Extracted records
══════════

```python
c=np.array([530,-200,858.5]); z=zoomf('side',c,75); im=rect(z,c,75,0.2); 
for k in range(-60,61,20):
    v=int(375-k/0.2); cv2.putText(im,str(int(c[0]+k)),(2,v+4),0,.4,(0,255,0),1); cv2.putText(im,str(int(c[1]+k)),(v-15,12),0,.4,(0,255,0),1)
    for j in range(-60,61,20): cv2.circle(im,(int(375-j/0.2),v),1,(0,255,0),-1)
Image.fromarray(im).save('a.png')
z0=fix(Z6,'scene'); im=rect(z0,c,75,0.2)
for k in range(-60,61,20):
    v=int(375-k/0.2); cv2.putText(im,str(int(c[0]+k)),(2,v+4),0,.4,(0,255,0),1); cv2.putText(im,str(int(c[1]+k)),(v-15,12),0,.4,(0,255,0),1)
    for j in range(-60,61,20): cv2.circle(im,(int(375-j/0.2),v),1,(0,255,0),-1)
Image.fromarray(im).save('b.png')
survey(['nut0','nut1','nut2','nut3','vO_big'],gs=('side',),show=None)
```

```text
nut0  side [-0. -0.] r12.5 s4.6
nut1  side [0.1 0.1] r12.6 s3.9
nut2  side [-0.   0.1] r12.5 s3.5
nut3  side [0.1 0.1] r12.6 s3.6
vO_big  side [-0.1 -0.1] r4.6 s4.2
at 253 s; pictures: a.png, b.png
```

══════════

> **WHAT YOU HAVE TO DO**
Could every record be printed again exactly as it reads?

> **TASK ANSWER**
```python
c=np.array([530,-200,858.5]); z=zoomf('side',c,75); im=rect(z,c,75,0.2); 
for k in range(-60,61,20):
    v=int(375-k/0.2); cv2.putText(im,str(int(c[0]+k)),(2,v+4),0,.4,(0,255,0),1); cv2.putText(im,str(int(c[1]+k)),(v-15,12),0,.4,(0,255,0),1)
    for j in range(-60,61,20): cv2.circle(im,(int(375-j/0.2),v),1,(0,255,0),-1)
Image.fromarray(im).save('a.png')
z0=fix(Z6,'scene'); im=rect(z0,c,75,0.2)
for k in range(-60,61,20):
    v=int(375-k/0.2); cv2.putText(im,str(int(c[0]+k)),(2,v+4),0,.4,(0,255,0),1); cv2.putText(im,str(int(c[1]+k)),(v-15,12),0,.4,(0,255,0),1)
    for j in range(-60,61,20): cv2.circle(im,(int(375-j/0.2),v),1,(0,255,0),-1)
Image.fromarray(im).save('b.png')
survey(['nut0','nut1','nut2','nut3','vO_big'],gs=('side',),show=None)
```

```text
nut0  side [-0. -0.] r12.5 s4.6
nut1  side [0.1 0.1] r12.6 s3.9
nut2  side [-0.   0.1] r12.5 s3.5
nut3  side [0.1 0.1] r12.6 s3.6
vO_big  side [-0.1 -0.1] r4.6 s4.2
at 253 s; pictures: a.png, b.png
```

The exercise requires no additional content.